“Kerja yang bagus, apa kamu mendengar kabar mengenai keluarga mereka?”
“Ya, Bos. Kemarin kami melihat target pergi membawa koper dengan seorang lelaki. Target juga menangis.”
Angeline tertawa puas. Keinginannya membuat Adrian membenci hingga meninggalkan Fay sudah satu-persatu berhasil.
“Baik, terima kasih.” Angeline menyodorkan segepok uang dalam amplop pada orang suruhannya. Kemudian pergi. Kini saatnya dia masuk kembali pada hidup Adrian.
°•°
“Ayo, Pak. Sudah jam berapa ini? Kita bisa-“
Fanya berhenti bicara ketika Erwin menaruh tangannya di bibir. “Sebentar, kamu sudah dibilangin panggilnya jangan ‘Pak' juga ngeyel, ya.”
“Ih, sekarang bukan waktunya berdebat. Kita harus cepat ke Jakarta. Saya rindu dengan Fay. Pasti dia sedang berbahagia atas pernikahannya.”
“Bapak baik-baik saja?” tanya Fanya. Erwin mengernyit. “Apa maksudmu? Saya baik-baik saja.”
“Hehe saya kira Bapak belum bisa move on.”
“Kamu kurang jelas apa, sih? Sudah saya bilang saya mencintai kamu.”
“Heh, Pak. Saya ini wanita tangguh dan tidak mudah ditaklukkan. Meski sudah lama saya menyukai Bapak. Tapi saya harus lihat dulu sampai mana perjuangan Bapak menaklukkan saya.”
“Oh, ya?”
Erwin mendekat ke arah Fanya. Bibirnya terangkat sebelah, masih memandang lekat lawannya.
Erwin melebarkan kedua tangan, merengkuh Fanya masuk dalam dekapan. Erwin mencium kedua pipi Fanya secara bergantian. Fanya hanya diam tak berkutik. Semburat merah hinggap di pipi.
“Kamu lemah,” bisik Erwin.
“Kamu mau ditaklukkan bagaimana lagi? Kamu baru dicium saja sudah tak berkutik.”
“Ekhem!”
Fanya dan Erwin menoleh. Kemudian keduanya sama-sama menyengir lebar ketika mendapati Ibu Fanya dengan kursi rodanya ada di pembatas dapur dan ruang tengah.
“Kok malah mesra-mesraan, katanya tadi sudah terlambat.

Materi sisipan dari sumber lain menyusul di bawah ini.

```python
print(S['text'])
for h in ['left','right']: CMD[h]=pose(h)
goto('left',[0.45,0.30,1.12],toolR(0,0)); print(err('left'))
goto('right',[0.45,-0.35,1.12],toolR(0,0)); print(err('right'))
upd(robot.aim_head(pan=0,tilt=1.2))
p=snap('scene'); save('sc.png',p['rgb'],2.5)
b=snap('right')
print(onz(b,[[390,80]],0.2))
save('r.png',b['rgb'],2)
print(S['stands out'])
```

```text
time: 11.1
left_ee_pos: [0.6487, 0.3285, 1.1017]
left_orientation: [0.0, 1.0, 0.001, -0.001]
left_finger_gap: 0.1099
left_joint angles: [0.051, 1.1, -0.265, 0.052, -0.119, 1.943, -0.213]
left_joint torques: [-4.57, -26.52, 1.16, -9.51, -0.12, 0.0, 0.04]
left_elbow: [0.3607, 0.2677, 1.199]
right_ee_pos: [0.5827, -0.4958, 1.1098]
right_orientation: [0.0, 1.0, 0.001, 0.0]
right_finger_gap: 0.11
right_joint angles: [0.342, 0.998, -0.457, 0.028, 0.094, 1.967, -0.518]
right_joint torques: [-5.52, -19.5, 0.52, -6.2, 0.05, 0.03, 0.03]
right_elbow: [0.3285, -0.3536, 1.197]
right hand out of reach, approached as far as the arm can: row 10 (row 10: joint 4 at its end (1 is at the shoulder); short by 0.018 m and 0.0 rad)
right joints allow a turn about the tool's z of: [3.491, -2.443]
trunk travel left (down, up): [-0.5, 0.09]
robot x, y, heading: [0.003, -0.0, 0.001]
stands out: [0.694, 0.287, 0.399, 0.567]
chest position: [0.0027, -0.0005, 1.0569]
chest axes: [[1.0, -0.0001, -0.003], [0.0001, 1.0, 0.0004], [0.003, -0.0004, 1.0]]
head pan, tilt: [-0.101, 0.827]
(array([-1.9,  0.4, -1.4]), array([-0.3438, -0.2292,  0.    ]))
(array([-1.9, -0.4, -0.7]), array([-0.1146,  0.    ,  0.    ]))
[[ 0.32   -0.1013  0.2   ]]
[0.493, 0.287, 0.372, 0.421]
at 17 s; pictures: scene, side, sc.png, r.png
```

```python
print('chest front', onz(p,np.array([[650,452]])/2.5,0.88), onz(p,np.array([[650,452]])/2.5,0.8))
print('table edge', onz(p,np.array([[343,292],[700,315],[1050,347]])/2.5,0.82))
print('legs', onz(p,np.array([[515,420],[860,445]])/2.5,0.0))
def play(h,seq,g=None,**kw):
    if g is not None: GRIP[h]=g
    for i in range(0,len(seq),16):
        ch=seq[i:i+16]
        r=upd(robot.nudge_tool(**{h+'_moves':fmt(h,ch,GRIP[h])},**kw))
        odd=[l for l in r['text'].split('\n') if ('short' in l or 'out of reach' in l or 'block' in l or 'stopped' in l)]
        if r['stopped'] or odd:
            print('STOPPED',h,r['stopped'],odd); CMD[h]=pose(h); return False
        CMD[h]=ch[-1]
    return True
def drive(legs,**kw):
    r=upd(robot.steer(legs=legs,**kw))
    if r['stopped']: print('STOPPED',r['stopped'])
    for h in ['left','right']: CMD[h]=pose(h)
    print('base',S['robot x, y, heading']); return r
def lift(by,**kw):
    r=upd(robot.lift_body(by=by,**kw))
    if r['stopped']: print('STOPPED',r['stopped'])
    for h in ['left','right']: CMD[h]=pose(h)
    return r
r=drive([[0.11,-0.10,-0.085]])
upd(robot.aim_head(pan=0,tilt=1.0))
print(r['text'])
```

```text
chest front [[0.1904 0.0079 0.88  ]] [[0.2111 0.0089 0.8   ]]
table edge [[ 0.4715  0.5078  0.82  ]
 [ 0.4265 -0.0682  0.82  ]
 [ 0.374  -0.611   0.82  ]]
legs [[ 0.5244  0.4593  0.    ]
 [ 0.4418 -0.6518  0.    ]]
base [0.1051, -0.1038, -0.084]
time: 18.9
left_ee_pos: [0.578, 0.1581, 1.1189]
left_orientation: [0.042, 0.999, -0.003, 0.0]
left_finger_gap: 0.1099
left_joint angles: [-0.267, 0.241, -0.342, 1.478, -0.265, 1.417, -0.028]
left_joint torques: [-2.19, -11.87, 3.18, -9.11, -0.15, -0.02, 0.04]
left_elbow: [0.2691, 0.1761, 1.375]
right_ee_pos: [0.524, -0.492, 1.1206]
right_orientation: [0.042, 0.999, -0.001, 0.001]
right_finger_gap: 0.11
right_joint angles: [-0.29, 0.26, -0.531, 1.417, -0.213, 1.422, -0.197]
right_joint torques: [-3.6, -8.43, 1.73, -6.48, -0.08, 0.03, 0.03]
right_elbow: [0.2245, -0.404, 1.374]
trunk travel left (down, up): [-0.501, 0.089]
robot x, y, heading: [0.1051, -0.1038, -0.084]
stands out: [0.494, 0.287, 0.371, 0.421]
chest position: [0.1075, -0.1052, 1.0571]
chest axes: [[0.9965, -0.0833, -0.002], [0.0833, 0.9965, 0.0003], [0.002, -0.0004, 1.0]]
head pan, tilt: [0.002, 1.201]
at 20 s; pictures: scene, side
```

Nggak takut nanti ketinggalan pesawat?”
Keduanya hanya mengangguk, kembali mencium tangan ibunda dan melenggang pergi dari rumah tak seberapa luas itu.
°•°
“Nur, bisa tolong bantu balikin ikan? Aku mau angkat telepon, nih.”
“Iya, Fay. Siap!”
Fay memang melarang Nur memanggilnya dengan embel-embel Mbak apalagi Non. Mereka hanya beda satu tahun. Tinggal beberapa bulan lagi ternyata umur Fay genap 22 tahun.
“Siapa sih yang telepon? Nggak sabaran banget.”
Fay terlebih dulu mengelap tangannya yang basah. Kemudian merogoh ponsel yang ada dalam saku.
Tanpa melihat nama, Fay mengangkat panggilan.
“Siapa sih, ini? Ganggu aja deh,” dengkusnya. Orang di seberang terkikik.
Fay mengenali suara itu, Fay melihat layar dan seketika memutuskan panggilan.
“Untuk apa lagi menghubungiku?”
Nur mendekati Fay yang duduk di kursi sembari menaruh ikan yang sudah matang. Gadis itu menggeret kursi ke belakang dan mendudukinya di sisi Fay.
“Sudah semua, ayo makan!” ajak Fay.
YOU ARE READING
Jodoh untuk Faynara (TAMAT-BELUM REVISI)
RomanceKesakitan yang didapat dari kedua lelaki yang pernah dipanggilnya ayah juga kematian sang ibu dua tahun lalu, membuat Gilsha Faynara membenci seorang laki-laki. Pertemuannya dengan dokter muda melalui sebuah peristiwa membuat hatinya goyah. Dengan...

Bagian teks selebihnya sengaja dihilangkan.